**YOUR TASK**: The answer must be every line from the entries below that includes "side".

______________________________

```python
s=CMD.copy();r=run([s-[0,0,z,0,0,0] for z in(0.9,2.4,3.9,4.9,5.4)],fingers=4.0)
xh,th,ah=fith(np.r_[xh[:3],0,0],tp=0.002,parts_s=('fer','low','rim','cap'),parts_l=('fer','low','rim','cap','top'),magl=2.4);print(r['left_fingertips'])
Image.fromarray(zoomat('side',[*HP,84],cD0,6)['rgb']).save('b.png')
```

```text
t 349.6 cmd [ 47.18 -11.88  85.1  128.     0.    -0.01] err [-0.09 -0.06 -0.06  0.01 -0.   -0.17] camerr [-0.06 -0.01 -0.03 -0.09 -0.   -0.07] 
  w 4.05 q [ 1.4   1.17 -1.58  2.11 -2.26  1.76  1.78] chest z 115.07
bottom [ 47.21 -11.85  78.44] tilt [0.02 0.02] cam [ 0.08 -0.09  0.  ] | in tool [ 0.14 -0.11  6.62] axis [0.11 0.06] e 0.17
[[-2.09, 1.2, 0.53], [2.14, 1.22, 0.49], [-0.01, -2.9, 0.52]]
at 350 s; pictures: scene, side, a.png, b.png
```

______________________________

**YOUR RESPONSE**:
Image.fromarray(zoomat('side',[*HP,84],cD0,6)['rgb']).save('b.png')
at 350 s; pictures: scene, side, a.png, b.png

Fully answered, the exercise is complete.